One woman writes “a romantic full moon” on her pink card; another writes “a love letter”; another writes “a kiss”; Lucy writes “my daughter’s baby shoes.” We add them to the pile. I shuffle and deal. From the window over our heads, we hear the children rampaging. One cries out, and we all look up, but Lucy says, “Brenda’s watching them,” and we can look back down at our pages and write our stories.
It is Halloween in the present, in the West, a few months after my visit to my old neighborhood, a few months after my dinner with the birdwatchers. I walk my dogs down to the park at dusk. Inside a fringe of tall grass gone gold with the season, the lawn glows green after a week of rain. Children dressed as princesses and fearsome creatures play on the jungle gym, screaming and rehearsing terrors we must hope will never come to pass. The full moon shines through gauzy clouds, precisely the right light for ghosts.

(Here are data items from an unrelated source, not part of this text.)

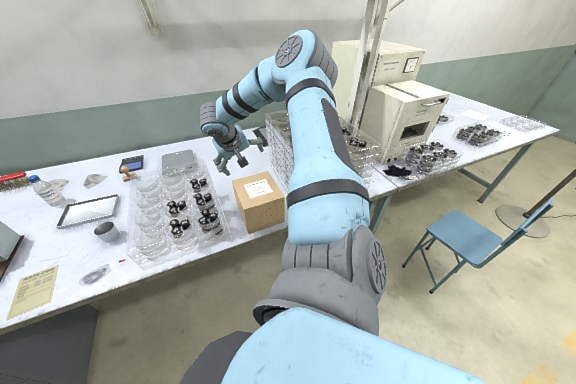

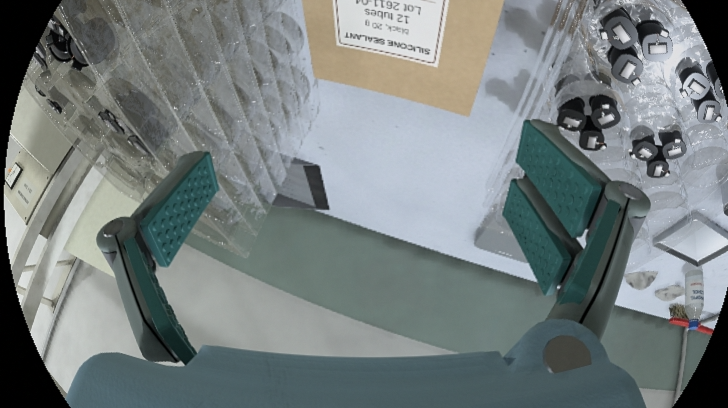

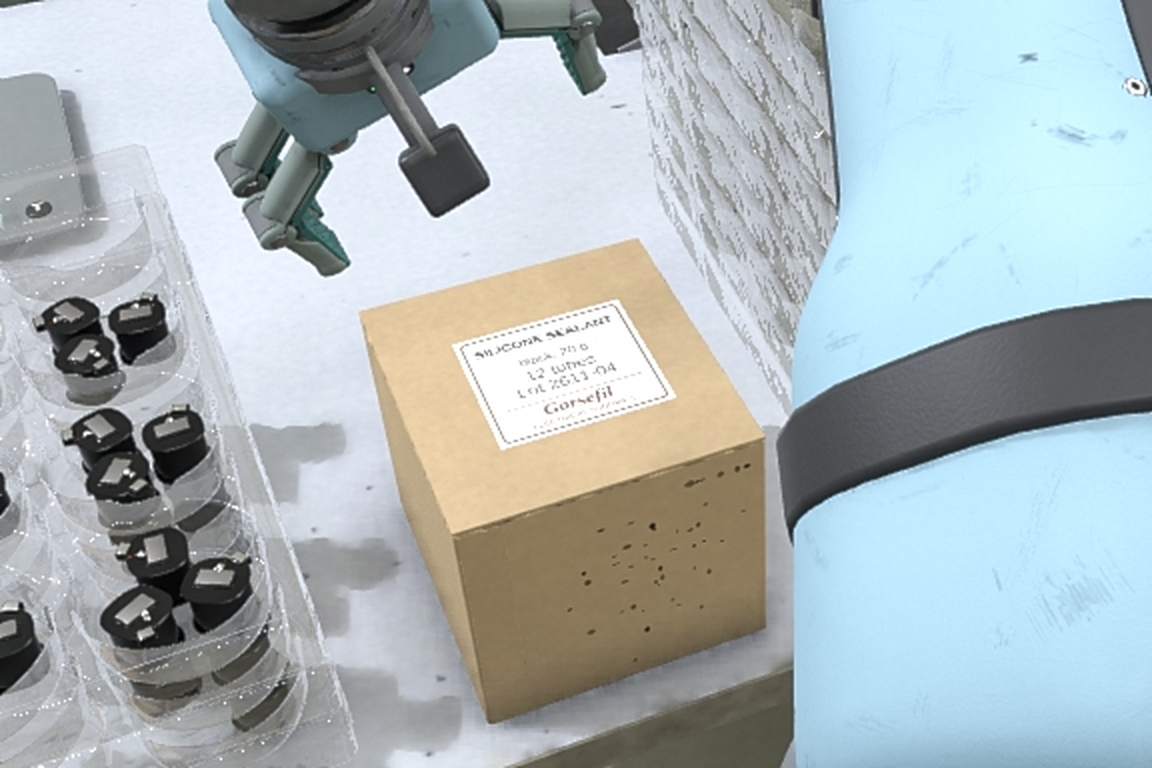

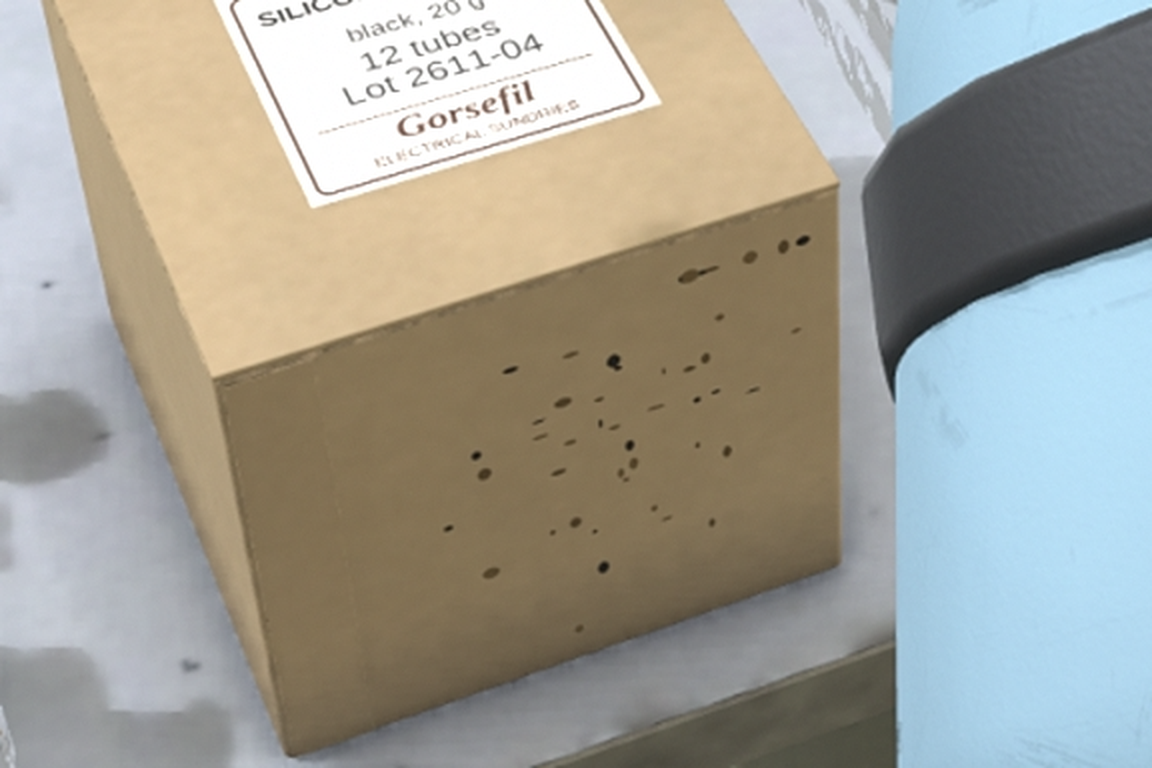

A broad shape wings past my peripheral vision, and my breath stops midway to my lungs in fear before my mouth hangs open in astonishment. A Great Horned Owl lands like ash along the bough of a weeping birch tree. A few yellow leaves hang on like tattered flags below the fierce talons. He or she? I cannot say. We are bound together anyway. The owl turns round eyes down at us, keeping us in visual range while swiveling those tufted ears to catch the chipping of a sparrow, the clucks of quails, the rustling of a rabbit in the thicket, the children’s make-believe screams.
I have no children, but my stepdaughter tells me that in the full moon she sees a rabbit from the stories her Japanese mother has told her. Other women say they see a goddess: Diana or Artemis, goddess of the hunt. Try as I might, I see neither the rabbit nor the hunter when I look up, neither predator nor prey. I can only see an ordinary woman’s face: her hollow eyes, her mouth held open in what might be fresh astonishment, what might be constant ache.